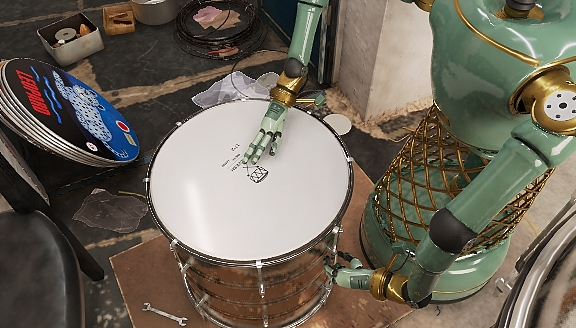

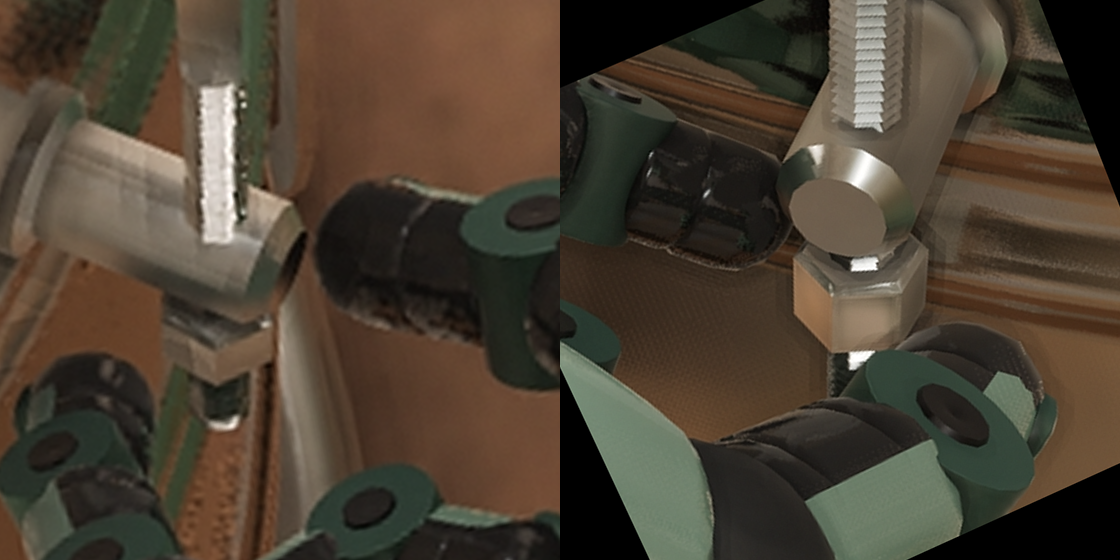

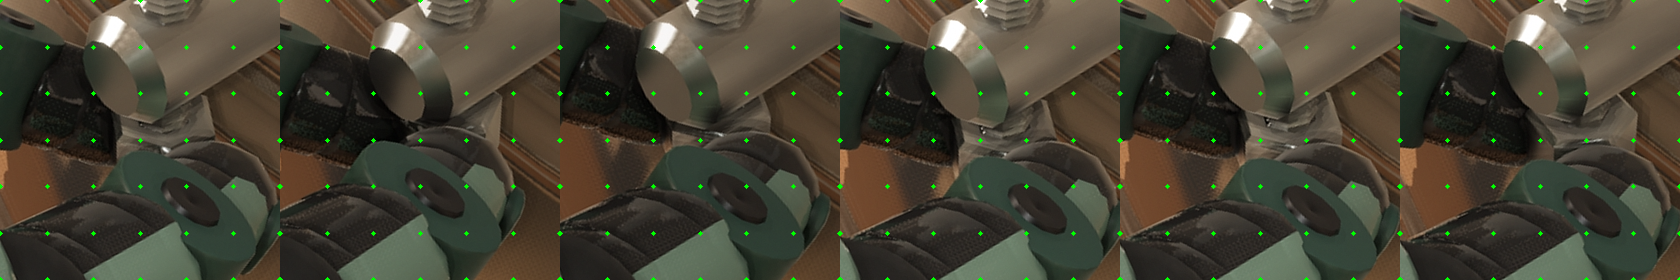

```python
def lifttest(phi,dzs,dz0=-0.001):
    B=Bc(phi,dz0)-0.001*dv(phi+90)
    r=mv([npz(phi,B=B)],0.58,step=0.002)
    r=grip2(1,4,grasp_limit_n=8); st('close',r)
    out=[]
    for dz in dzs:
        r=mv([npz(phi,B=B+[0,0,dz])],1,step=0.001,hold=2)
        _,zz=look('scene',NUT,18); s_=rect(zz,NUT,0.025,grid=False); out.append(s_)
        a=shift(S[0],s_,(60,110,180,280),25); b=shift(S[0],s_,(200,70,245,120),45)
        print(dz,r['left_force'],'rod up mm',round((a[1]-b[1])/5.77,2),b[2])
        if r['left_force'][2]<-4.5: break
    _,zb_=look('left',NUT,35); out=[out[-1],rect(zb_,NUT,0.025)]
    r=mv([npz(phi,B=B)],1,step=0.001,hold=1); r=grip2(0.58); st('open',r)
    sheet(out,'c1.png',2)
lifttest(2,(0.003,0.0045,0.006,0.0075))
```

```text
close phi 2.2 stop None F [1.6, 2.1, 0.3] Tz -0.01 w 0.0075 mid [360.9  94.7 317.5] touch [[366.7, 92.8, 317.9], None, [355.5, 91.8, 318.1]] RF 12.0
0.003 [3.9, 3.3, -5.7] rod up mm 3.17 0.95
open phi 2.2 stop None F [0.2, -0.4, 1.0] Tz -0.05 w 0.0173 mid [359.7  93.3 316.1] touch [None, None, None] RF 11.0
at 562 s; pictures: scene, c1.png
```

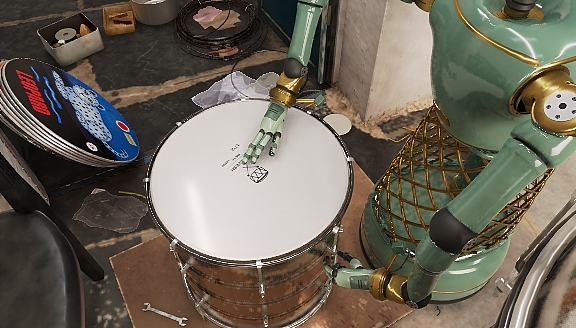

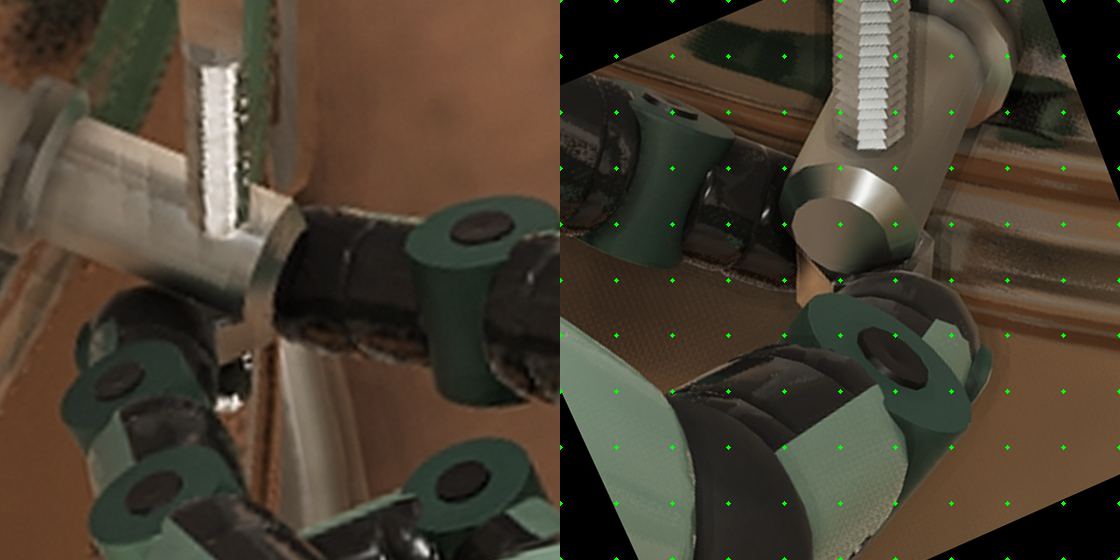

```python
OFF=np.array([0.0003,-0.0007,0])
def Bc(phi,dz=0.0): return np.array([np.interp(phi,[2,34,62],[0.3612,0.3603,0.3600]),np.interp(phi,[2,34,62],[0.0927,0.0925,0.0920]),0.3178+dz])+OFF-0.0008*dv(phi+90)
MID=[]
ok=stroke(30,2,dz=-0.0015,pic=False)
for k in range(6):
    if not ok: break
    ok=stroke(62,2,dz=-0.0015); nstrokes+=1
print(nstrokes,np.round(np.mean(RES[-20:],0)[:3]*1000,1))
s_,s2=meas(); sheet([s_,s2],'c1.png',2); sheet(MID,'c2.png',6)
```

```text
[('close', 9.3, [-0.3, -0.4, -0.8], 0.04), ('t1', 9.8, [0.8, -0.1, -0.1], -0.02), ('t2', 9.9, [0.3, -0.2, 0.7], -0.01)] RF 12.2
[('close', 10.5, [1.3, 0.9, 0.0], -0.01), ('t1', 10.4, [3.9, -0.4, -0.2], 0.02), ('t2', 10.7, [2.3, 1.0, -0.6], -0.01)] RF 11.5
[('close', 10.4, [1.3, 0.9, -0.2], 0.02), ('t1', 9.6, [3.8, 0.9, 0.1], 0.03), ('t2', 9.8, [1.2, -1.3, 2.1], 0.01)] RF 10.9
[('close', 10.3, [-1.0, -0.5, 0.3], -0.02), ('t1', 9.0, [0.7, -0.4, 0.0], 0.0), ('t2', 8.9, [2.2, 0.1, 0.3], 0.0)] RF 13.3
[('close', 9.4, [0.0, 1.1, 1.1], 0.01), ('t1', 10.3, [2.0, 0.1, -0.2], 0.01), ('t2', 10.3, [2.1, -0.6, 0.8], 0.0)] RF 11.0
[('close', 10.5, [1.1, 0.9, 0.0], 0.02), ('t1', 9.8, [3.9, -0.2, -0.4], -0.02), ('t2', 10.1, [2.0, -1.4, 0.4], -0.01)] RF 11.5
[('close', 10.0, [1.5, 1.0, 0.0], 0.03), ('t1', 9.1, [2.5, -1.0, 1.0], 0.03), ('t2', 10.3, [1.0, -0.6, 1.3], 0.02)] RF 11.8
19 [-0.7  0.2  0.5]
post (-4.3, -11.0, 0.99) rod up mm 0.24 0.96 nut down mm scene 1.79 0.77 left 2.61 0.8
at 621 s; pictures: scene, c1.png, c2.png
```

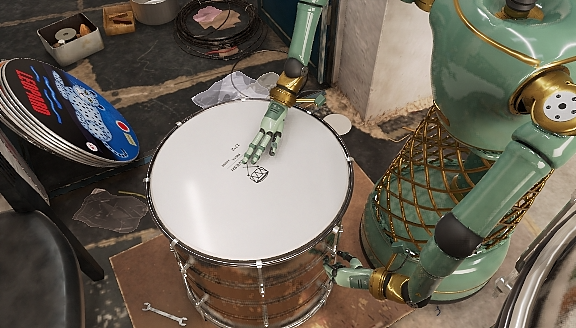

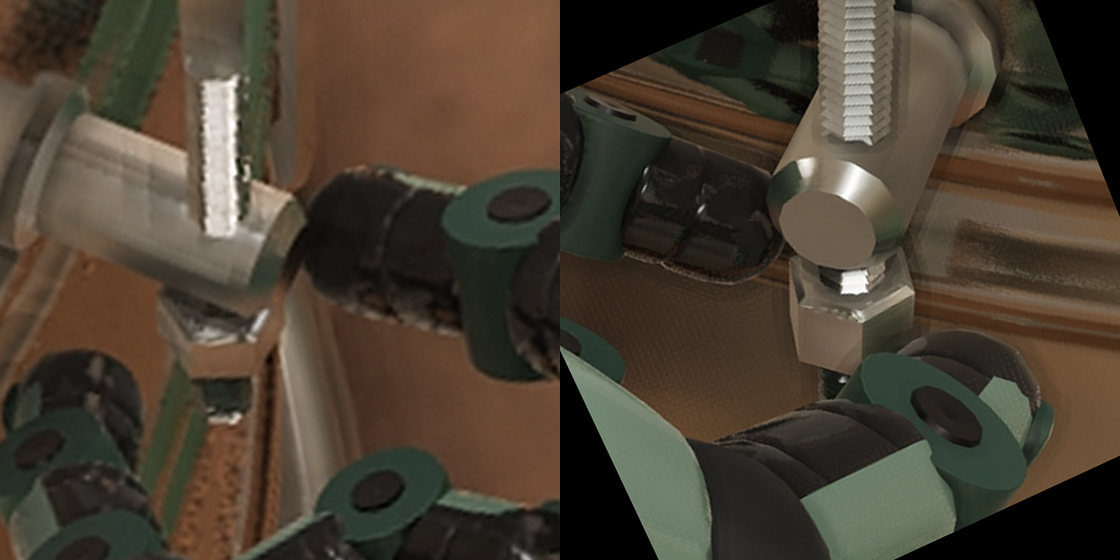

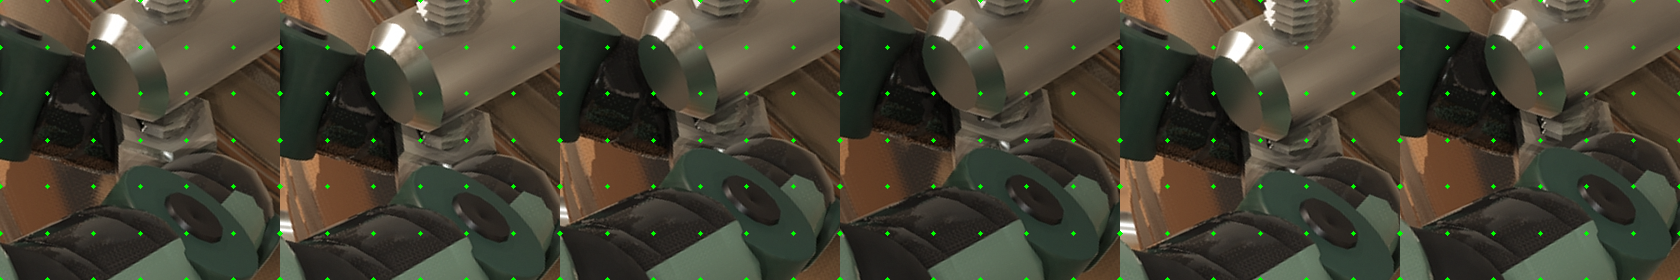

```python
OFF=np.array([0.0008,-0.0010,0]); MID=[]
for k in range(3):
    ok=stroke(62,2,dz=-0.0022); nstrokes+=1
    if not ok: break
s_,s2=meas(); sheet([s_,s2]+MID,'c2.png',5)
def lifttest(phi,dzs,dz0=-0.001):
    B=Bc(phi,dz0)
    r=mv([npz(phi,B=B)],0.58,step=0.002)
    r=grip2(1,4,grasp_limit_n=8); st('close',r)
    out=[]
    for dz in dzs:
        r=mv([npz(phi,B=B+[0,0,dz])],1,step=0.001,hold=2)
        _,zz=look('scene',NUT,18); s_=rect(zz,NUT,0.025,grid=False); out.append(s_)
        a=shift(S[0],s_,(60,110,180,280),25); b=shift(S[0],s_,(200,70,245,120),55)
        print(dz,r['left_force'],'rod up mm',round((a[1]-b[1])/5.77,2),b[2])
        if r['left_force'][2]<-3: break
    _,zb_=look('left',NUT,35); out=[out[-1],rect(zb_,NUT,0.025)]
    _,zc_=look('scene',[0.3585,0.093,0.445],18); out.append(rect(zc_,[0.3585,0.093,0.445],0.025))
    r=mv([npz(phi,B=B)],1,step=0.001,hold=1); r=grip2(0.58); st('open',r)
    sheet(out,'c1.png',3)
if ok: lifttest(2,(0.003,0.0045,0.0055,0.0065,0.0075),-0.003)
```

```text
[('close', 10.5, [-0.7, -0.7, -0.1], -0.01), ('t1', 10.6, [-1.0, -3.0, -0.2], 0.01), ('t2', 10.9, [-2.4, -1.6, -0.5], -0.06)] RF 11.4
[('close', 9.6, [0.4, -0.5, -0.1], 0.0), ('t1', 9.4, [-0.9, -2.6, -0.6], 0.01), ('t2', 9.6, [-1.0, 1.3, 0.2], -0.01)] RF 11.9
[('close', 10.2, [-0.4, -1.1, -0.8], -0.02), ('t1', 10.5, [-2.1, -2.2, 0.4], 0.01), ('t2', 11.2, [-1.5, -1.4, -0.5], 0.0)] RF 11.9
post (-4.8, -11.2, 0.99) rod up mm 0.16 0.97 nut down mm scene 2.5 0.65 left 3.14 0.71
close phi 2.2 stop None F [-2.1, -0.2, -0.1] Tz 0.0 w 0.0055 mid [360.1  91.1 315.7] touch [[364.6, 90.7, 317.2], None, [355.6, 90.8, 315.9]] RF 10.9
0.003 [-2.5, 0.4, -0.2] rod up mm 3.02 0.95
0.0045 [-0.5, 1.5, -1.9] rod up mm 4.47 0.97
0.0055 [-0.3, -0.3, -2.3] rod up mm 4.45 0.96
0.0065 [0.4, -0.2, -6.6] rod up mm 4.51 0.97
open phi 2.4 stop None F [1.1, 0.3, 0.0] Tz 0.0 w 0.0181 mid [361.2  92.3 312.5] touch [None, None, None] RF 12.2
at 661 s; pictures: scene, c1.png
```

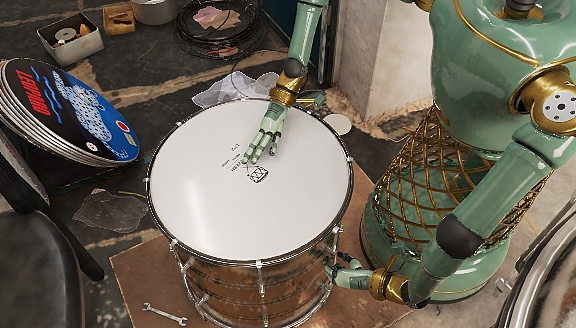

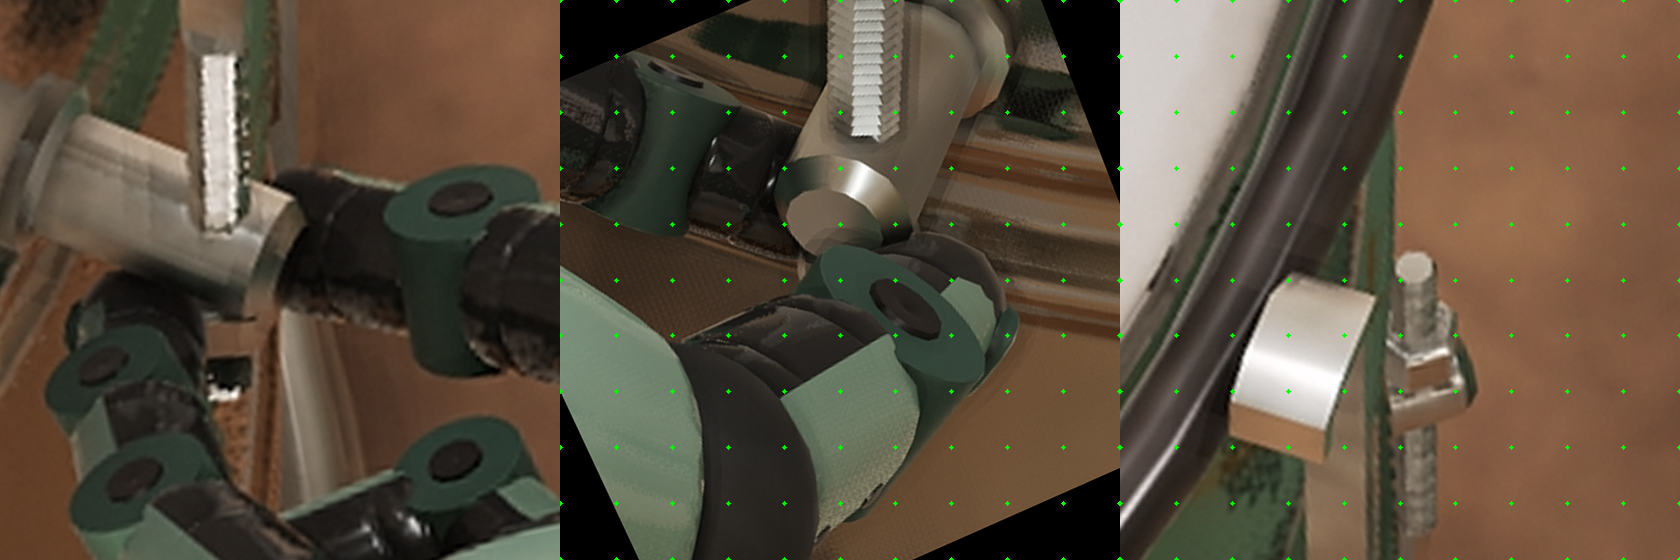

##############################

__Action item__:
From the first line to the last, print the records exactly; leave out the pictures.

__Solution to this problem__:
```python
def lifttest(phi,dzs,dz0=-0.001):
    B=Bc(phi,dz0)-0.001*dv(phi+90)
    r=mv([npz(phi,B=B)],0.58,step=0.002)
    r=grip2(1,4,grasp_limit_n=8); st('close',r)
    out=[]
    for dz in dzs:
        r=mv([npz(phi,B=B+[0,0,dz])],1,step=0.001,hold=2)
        _,zz=look('scene',NUT,18); s_=rect(zz,NUT,0.025,grid=False); out.append(s_)
        a=shift(S[0],s_,(60,110,180,280),25); b=shift(S[0],s_,(200,70,245,120),45)
        print(dz,r['left_force'],'rod up mm',round((a[1]-b[1])/5.77,2),b[2])
        if r['left_force'][2]<-4.5: break
    _,zb_=look('left',NUT,35); out=[out[-1],rect(zb_,NUT,0.025)]
    r=mv([npz(phi,B=B)],1,step=0.001,hold=1); r=grip2(0.58); st('open',r)
    sheet(out,'c1.png',2)
lifttest(2,(0.003,0.0045,0.006,0.0075))
```

```text
close phi 2.2 stop None F [1.6, 2.1, 0.3] Tz -0.01 w 0.0075 mid [360.9  94.7 317.5] touch [[366.7, 92.8, 317.9], None, [355.5, 91.8, 318.1]] RF 12.0
0.003 [3.9, 3.3, -5.7] rod up mm 3.17 0.95
open phi 2.2 stop None F [0.2, -0.4, 1.0] Tz -0.05 w 0.0173 mid [359.7  93.3 316.1] touch [None, None, None] RF 11.0
at 562 s; pictures: scene, c1.png
```



```python
OFF=np.array([0.0003,-0.0007,0])
def Bc(phi,dz=0.0): return np.array([np.interp(phi,[2,34,62],[0.3612,0.3603,0.3600]),np.interp(phi,[2,34,62],[0.0927,0.0925,0.0920]),0.3178+dz])+OFF-0.0008*dv(phi+90)
MID=[]
ok=stroke(30,2,dz=-0.0015,pic=False)
for k in range(6):
    if not ok: break
    ok=stroke(62,2,dz=-0.0015); nstrokes+=1
print(nstrokes,np.round(np.mean(RES[-20:],0)[:3]*1000,1))
s_,s2=meas(); sheet([s_,s2],'c1.png',2); sheet(MID,'c2.png',6)
```

```text
[('close', 9.3, [-0.3, -0.4, -0.8], 0.04), ('t1', 9.8, [0.8, -0.1, -0.1], -0.02), ('t2', 9.9, [0.3, -0.2, 0.7], -0.01)] RF 12.2
[('close', 10.5, [1.3, 0.9, 0.0], -0.01), ('t1', 10.4, [3.9, -0.4, -0.2], 0.02), ('t2', 10.7, [2.3, 1.0, -0.6], -0.01)] RF 11.5
[('close', 10.4, [1.3, 0.9, -0.2], 0.02), ('t1', 9.6, [3.8, 0.9, 0.1], 0.03), ('t2', 9.8, [1.2, -1.3, 2.1], 0.01)] RF 10.9
[('close', 10.3, [-1.0, -0.5, 0.3], -0.02), ('t1', 9.0, [0.7, -0.4, 0.0], 0.0), ('t2', 8.9, [2.2, 0.1, 0.3], 0.0)] RF 13.3
[('close', 9.4, [0.0, 1.1, 1.1], 0.01), ('t1', 10.3, [2.0, 0.1, -0.2], 0.01), ('t2', 10.3, [2.1, -0.6, 0.8], 0.0)] RF 11.0
[('close', 10.5, [1.1, 0.9, 0.0], 0.02), ('t1', 9.8, [3.9, -0.2, -0.4], -0.02), ('t2', 10.1, [2.0, -1.4, 0.4], -0.01)] RF 11.5
[('close', 10.0, [1.5, 1.0, 0.0], 0.03), ('t1', 9.1, [2.5, -1.0, 1.0], 0.03), ('t2', 10.3, [1.0, -0.6, 1.3], 0.02)] RF 11.8
19 [-0.7  0.2  0.5]
post (-4.3, -11.0, 0.99) rod up mm 0.24 0.96 nut down mm scene 1.79 0.77 left 2.61 0.8
at 621 s; pictures: scene, c1.png, c2.png
```




```python
OFF=np.array([0.0008,-0.0010,0]); MID=[]
for k in range(3):
    ok=stroke(62,2,dz=-0.0022); nstrokes+=1
    if not ok: break
s_,s2=meas(); sheet([s_,s2]+MID,'c2.png',5)
def lifttest(phi,dzs,dz0=-0.001):
    B=Bc(phi,dz0)
    r=mv([npz(phi,B=B)],0.58,step=0.002)
    r=grip2(1,4,grasp_limit_n=8); st('close',r)
    out=[]
    for dz in dzs:
        r=mv([npz(phi,B=B+[0,0,dz])],1,step=0.001,hold=2)
        _,zz=look('scene',NUT,18); s_=rect(zz,NUT,0.025,grid=False); out.append(s_)
        a=shift(S[0],s_,(60,110,180,280),25); b=shift(S[0],s_,(200,70,245,120),55)
        print(dz,r['left_force'],'rod up mm',round((a[1]-b[1])/5.77,2),b[2])
        if r['left_force'][2]<-3: break
    _,zb_=look('left',NUT,35); out=[out[-1],rect(zb_,NUT,0.025)]
    _,zc_=look('scene',[0.3585,0.093,0.445],18); out.append(rect(zc_,[0.3585,0.093,0.445],0.025))
    r=mv([npz(phi,B=B)],1,step=0.001,hold=1); r=grip2(0.58); st('open',r)
    sheet(out,'c1.png',3)
if ok: lifttest(2,(0.003,0.0045,0.0055,0.0065,0.0075),-0.003)
```

```text
[('close', 10.5, [-0.7, -0.7, -0.1], -0.01), ('t1', 10.6, [-1.0, -3.0, -0.2], 0.01), ('t2', 10.9, [-2.4, -1.6, -0.5], -0.06)] RF 11.4
[('close', 9.6, [0.4, -0.5, -0.1], 0.0), ('t1', 9.4, [-0.9, -2.6, -0.6], 0.01), ('t2', 9.6, [-1.0, 1.3, 0.2], -0.01)] RF 11.9
[('close', 10.2, [-0.4, -1.1, -0.8], -0.02), ('t1', 10.5, [-2.1, -2.2, 0.4], 0.01), ('t2', 11.2, [-1.5, -1.4, -0.5], 0.0)] RF 11.9
post (-4.8, -11.2, 0.99) rod up mm 0.16 0.97 nut down mm scene 2.5 0.65 left 3.14 0.71
close phi 2.2 stop None F [-2.1, -0.2, -0.1] Tz 0.0 w 0.0055 mid [360.1  91.1 315.7] touch [[364.6, 90.7, 317.2], None, [355.6, 90.8, 315.9]] RF 10.9
0.003 [-2.5, 0.4, -0.2] rod up mm 3.02 0.95
0.0045 [-0.5, 1.5, -1.9] rod up mm 4.47 0.97
0.0055 [-0.3, -0.3, -2.3] rod up mm 4.45 0.96
0.0065 [0.4, -0.2, -6.6] rod up mm 4.51 0.97
open phi 2.4 stop None F [1.1, 0.3, 0.0] Tz 0.0 w 0.0181 mid [361.2  92.3 312.5] touch [None, None, None] RF 12.2
at 661 s; pictures: scene, c1.png
```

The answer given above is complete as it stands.